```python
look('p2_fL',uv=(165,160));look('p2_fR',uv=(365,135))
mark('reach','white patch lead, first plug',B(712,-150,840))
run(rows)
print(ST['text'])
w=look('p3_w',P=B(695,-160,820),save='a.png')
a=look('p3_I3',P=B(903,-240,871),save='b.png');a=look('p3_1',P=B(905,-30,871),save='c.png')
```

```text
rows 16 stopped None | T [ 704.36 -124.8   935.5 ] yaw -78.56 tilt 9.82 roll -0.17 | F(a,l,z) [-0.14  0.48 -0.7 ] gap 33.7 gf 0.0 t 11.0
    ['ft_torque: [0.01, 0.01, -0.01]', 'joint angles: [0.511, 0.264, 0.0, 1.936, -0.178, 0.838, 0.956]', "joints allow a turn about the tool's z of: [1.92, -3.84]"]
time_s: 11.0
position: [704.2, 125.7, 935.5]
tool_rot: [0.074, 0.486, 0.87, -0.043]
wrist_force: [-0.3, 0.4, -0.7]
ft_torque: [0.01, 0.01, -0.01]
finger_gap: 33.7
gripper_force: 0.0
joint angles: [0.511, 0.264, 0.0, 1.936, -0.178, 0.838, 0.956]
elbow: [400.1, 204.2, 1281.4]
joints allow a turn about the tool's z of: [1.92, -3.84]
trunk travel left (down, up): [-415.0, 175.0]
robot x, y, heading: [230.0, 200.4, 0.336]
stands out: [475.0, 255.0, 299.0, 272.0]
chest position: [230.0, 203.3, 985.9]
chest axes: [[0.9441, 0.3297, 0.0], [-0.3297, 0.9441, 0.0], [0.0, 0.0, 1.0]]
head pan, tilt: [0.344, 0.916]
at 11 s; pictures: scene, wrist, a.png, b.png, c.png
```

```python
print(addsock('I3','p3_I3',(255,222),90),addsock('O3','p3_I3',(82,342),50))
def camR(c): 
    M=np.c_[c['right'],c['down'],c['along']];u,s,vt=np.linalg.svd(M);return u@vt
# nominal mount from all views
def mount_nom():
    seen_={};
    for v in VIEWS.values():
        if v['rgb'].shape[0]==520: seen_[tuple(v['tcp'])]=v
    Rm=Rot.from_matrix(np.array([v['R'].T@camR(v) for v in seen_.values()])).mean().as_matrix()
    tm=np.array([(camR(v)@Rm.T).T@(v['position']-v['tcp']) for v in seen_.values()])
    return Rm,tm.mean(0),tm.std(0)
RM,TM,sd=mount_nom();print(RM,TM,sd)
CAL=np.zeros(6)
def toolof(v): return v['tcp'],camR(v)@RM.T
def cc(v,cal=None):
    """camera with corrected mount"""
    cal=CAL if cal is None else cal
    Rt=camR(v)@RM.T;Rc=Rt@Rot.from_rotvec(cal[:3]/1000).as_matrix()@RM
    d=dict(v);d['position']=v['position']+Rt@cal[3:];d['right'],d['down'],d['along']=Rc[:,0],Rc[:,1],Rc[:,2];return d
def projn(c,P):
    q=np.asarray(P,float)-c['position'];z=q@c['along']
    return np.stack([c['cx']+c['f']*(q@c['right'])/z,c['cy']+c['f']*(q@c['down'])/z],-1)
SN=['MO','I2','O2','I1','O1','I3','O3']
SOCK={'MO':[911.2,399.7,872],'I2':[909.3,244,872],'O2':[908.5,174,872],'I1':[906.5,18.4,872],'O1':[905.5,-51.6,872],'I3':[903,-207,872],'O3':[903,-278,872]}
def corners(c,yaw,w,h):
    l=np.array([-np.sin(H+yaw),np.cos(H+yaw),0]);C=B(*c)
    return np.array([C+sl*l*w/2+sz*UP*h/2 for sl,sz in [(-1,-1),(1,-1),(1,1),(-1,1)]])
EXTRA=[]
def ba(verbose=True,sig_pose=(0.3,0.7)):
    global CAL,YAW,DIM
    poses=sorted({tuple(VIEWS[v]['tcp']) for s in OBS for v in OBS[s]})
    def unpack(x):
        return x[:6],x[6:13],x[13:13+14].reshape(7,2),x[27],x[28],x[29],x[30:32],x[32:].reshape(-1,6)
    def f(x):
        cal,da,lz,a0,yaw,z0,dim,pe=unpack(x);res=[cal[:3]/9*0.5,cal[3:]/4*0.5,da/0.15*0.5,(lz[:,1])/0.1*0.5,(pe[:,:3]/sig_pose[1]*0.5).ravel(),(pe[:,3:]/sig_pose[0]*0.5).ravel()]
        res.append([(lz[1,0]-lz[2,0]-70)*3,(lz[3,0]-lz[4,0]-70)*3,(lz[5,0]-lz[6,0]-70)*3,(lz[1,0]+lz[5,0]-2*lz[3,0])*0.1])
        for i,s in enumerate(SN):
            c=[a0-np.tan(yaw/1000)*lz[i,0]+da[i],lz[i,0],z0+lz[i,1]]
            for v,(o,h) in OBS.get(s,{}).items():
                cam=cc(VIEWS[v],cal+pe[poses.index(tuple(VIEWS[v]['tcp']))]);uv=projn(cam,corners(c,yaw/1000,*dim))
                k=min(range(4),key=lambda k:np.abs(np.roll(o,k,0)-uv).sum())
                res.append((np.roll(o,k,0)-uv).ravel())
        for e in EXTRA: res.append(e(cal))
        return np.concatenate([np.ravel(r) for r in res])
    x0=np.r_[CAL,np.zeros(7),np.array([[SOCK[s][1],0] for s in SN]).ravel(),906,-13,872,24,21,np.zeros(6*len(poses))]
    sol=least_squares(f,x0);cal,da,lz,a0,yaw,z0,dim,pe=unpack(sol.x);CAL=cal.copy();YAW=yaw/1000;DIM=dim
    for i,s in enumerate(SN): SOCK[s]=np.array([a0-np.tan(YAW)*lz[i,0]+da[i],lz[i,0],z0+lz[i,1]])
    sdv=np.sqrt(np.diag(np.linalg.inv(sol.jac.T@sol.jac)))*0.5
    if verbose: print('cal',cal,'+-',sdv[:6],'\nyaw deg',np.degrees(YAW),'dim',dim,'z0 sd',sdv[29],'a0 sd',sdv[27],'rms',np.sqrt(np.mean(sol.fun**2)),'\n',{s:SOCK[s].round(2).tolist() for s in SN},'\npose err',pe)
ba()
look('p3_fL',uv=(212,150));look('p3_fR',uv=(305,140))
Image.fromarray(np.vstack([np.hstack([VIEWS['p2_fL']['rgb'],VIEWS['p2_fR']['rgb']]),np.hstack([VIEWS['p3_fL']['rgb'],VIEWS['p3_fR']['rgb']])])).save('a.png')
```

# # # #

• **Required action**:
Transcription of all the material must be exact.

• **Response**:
```python
look('p2_fL',uv=(165,160));look('p2_fR',uv=(365,135))
mark('reach','white patch lead, first plug',B(712,-150,840))
run(rows)
print(ST['text'])
w=look('p3_w',P=B(695,-160,820),save='a.png')
a=look('p3_I3',P=B(903,-240,871),save='b.png');a=look('p3_1',P=B(905,-30,871),save='c.png')
```

```text
rows 16 stopped None | T [ 704.36 -124.8   935.5 ] yaw -78.56 tilt 9.82 roll -0.17 | F(a,l,z) [-0.14  0.48 -0.7 ] gap 33.7 gf 0.0 t 11.0
    ['ft_torque: [0.01, 0.01, -0.01]', 'joint angles: [0.511, 0.264, 0.0, 1.936, -0.178, 0.838, 0.956]', "joints allow a turn about the tool's z of: [1.92, -3.84]"]
time_s: 11.0
position: [704.2, 125.7, 935.5]
tool_rot: [0.074, 0.486, 0.87, -0.043]
wrist_force: [-0.3, 0.4, -0.7]
ft_torque: [0.01, 0.01, -0.01]
finger_gap: 33.7
gripper_force: 0.0
joint angles: [0.511, 0.264, 0.0, 1.936, -0.178, 0.838, 0.956]
elbow: [400.1, 204.2, 1281.4]
joints allow a turn about the tool's z of: [1.92, -3.84]
trunk travel left (down, up): [-415.0, 175.0]
robot x, y, heading: [230.0, 200.4, 0.336]
stands out: [475.0, 255.0, 299.0, 272.0]
chest position: [230.0, 203.3, 985.9]
chest axes: [[0.9441, 0.3297, 0.0], [-0.3297, 0.9441, 0.0], [0.0, 0.0, 1.0]]
head pan, tilt: [0.344, 0.916]
at 11 s; pictures: scene, wrist, a.png, b.png, c.png
```

```python
print(addsock('I3','p3_I3',(255,222),90),addsock('O3','p3_I3',(82,342),50))
def camR(c): 
    M=np.c_[c['right'],c['down'],c['along']];u,s,vt=np.linalg.svd(M);return u@vt
# nominal mount from all views
def mount_nom():
    seen_={};
    for v in VIEWS.values():
        if v['rgb'].shape[0]==520: seen_[tuple(v['tcp'])]=v
    Rm=Rot.from_matrix(np.array([v['R'].T@camR(v) for v in seen_.values()])).mean().as_matrix()
    tm=np.array([(camR(v)@Rm.T).T@(v['position']-v['tcp']) for v in seen_.values()])
    return Rm,tm.mean(0),tm.std(0)
RM,TM,sd=mount_nom();print(RM,TM,sd)
CAL=np.zeros(6)
def toolof(v): return v['tcp'],camR(v)@RM.T
def cc(v,cal=None):
    """camera with corrected mount"""
    cal=CAL if cal is None else cal
    Rt=camR(v)@RM.T;Rc=Rt@Rot.from_rotvec(cal[:3]/1000).as_matrix()@RM
    d=dict(v);d['position']=v['position']+Rt@cal[3:];d['right'],d['down'],d['along']=Rc[:,0],Rc[:,1],Rc[:,2];return d
def projn(c,P):
    q=np.asarray(P,float)-c['position'];z=q@c['along']
    return np.stack([c['cx']+c['f']*(q@c['right'])/z,c['cy']+c['f']*(q@c['down'])/z],-1)
SN=['MO','I2','O2','I1','O1','I3','O3']
SOCK={'MO':[911.2,399.7,872],'I2':[909.3,244,872],'O2':[908.5,174,872],'I1':[906.5,18.4,872],'O1':[905.5,-51.6,872],'I3':[903,-207,872],'O3':[903,-278,872]}
def corners(c,yaw,w,h):
    l=np.array([-np.sin(H+yaw),np.cos(H+yaw),0]);C=B(*c)
    return np.array([C+sl*l*w/2+sz*UP*h/2 for sl,sz in [(-1,-1),(1,-1),(1,1),(-1,1)]])
EXTRA=[]
def ba(verbose=True,sig_pose=(0.3,0.7)):
    global CAL,YAW,DIM
    poses=sorted({tuple(VIEWS[v]['tcp']) for s in OBS for v in OBS[s]})
    def unpack(x):
        return x[:6],x[6:13],x[13:13+14].reshape(7,2),x[27],x[28],x[29],x[30:32],x[32:].reshape(-1,6)
    def f(x):
        cal,da,lz,a0,yaw,z0,dim,pe=unpack(x);res=[cal[:3]/9*0.5,cal[3:]/4*0.5,da/0.15*0.5,(lz[:,1])/0.1*0.5,(pe[:,:3]/sig_pose[1]*0.5).ravel(),(pe[:,3:]/sig_pose[0]*0.5).ravel()]
        res.append([(lz[1,0]-lz[2,0]-70)*3,(lz[3,0]-lz[4,0]-70)*3,(lz[5,0]-lz[6,0]-70)*3,(lz[1,0]+lz[5,0]-2*lz[3,0])*0.1])
        for i,s in enumerate(SN):
            c=[a0-np.tan(yaw/1000)*lz[i,0]+da[i],lz[i,0],z0+lz[i,1]]
            for v,(o,h) in OBS.get(s,{}).items():
                cam=cc(VIEWS[v],cal+pe[poses.index(tuple(VIEWS[v]['tcp']))]);uv=projn(cam,corners(c,yaw/1000,*dim))
                k=min(range(4),key=lambda k:np.abs(np.roll(o,k,0)-uv).sum())
                res.append((np.roll(o,k,0)-uv).ravel())
        for e in EXTRA: res.append(e(cal))
        return np.concatenate([np.ravel(r) for r in res])
    x0=np.r_[CAL,np.zeros(7),np.array([[SOCK[s][1],0] for s in SN]).ravel(),906,-13,872,24,21,np.zeros(6*len(poses))]
    sol=least_squares(f,x0);cal,da,lz,a0,yaw,z0,dim,pe=unpack(sol.x);CAL=cal.copy();YAW=yaw/1000;DIM=dim
    for i,s in enumerate(SN): SOCK[s]=np.array([a0-np.tan(YAW)*lz[i,0]+da[i],lz[i,0],z0+lz[i,1]])
    sdv=np.sqrt(np.diag(np.linalg.inv(sol.jac.T@sol.jac)))*0.5
    if verbose: print('cal',cal,'+-',sdv[:6],'\nyaw deg',np.degrees(YAW),'dim',dim,'z0 sd',sdv[29],'a0 sd',sdv[27],'rms',np.sqrt(np.mean(sol.fun**2)),'\n',{s:SOCK[s].round(2).tolist() for s in SN},'\npose err',pe)
ba()
look('p3_fL',uv=(212,150));look('p3_fR',uv=(305,140))
Image.fromarray(np.vstack([np.hstack([VIEWS['p2_fL']['rgb'],VIEWS['p2_fR']['rgb']]),np.hstack([VIEWS['p3_fL']['rgb'],VIEWS['p3_fR']['rgb']])])).save('a.png')
```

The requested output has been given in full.